I tighten my arms around her, letting her collapse against me. Her tears soak through my shirt, hot and relentless.

Another scream tears from her throat, raw and ragged as if someone is pulling it out from deep within her soul.

I don't try to quiet her. I remember how that scream needs to escape, how holding it in feels like dying. So I rock her gently, one hand stroking her hair, the other firm against her back, anchoring her to this moment, to me, to something solid while her world shatters.

"I can't—" she gasps. "I can't breathe."

"Yes, you can," I whisper against her hair. "You're breathing right now. Just keep doing that."

Her body convulses with another wave of sobs. I hold on tighter.

"He—" Mikayla's words break apart, her breath hitching so violently I worry she might pass out. "He told me just before he did it..."

She tries again, her voice trembling so hard I have to lean closer to hear.

"Look what your uncle made me do."

Time seems to freeze around us as my vision narrows to a pinpoint.

Those words. Those awful words, the same one that he painted on my parents' living room wall in their blood.

My ears ring. For a moment, I'm back there, staring at crimson letters dripping down the walls.
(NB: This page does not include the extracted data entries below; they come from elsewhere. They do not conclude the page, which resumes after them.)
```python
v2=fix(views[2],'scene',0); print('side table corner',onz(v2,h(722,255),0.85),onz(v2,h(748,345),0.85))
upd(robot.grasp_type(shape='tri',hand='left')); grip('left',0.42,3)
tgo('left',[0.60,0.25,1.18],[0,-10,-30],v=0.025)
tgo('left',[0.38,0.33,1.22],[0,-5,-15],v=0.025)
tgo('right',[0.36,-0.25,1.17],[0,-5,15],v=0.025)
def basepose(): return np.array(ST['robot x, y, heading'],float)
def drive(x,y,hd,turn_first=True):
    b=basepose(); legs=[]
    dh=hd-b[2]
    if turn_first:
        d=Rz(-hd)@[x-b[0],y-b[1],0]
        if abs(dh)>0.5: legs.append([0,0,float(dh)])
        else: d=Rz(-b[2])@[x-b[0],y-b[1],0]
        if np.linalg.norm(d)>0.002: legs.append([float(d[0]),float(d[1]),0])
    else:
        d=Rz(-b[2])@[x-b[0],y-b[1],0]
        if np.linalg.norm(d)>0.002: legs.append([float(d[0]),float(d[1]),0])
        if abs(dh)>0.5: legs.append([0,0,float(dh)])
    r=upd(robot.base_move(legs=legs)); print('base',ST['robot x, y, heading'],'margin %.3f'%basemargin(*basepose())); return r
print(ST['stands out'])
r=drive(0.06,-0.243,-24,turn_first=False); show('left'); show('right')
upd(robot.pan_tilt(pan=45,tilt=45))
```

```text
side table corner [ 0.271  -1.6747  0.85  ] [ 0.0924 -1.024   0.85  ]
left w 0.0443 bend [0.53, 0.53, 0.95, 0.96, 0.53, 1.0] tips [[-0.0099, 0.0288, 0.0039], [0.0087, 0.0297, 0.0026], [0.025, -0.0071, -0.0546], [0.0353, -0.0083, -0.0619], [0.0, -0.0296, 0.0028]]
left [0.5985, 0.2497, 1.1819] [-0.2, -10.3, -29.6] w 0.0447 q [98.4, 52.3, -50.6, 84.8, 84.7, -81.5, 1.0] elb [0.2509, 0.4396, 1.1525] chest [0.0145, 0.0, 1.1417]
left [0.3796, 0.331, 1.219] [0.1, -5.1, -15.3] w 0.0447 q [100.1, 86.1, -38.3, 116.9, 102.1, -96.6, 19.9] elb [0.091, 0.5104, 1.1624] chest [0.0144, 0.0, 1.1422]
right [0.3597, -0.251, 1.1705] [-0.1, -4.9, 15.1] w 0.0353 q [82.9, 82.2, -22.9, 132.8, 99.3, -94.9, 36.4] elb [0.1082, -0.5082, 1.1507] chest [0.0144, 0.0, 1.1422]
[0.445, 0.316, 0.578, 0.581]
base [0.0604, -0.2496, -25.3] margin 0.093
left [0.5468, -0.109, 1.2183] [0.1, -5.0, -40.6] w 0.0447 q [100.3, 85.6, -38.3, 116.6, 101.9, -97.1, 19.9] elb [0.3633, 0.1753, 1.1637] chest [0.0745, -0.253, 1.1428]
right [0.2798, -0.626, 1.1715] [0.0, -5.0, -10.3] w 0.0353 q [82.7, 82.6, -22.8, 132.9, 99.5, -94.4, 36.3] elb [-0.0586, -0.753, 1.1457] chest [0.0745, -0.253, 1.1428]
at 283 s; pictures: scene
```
That monster did to Mikayla what he did to me.

Mikayla's body convulses with another wave of sobs.

"I was so mad at her today," she chokes out between gasps. "When she first arrived, I wouldn't even look at her. I was so angry for all the things she's done." Her voice breaks. "I didn't even say goodbye to her when she left this afternoon."

"But you were still with her before she left," I say firmly, wiping tears from her face even as mine fall freely. "That matters more than anything else in the world right now."

Mikayla's eyes, so swollen and red, search mine. "But I… I didn't—" Her body shakes with another sob. "I didn't even tell her I loved her."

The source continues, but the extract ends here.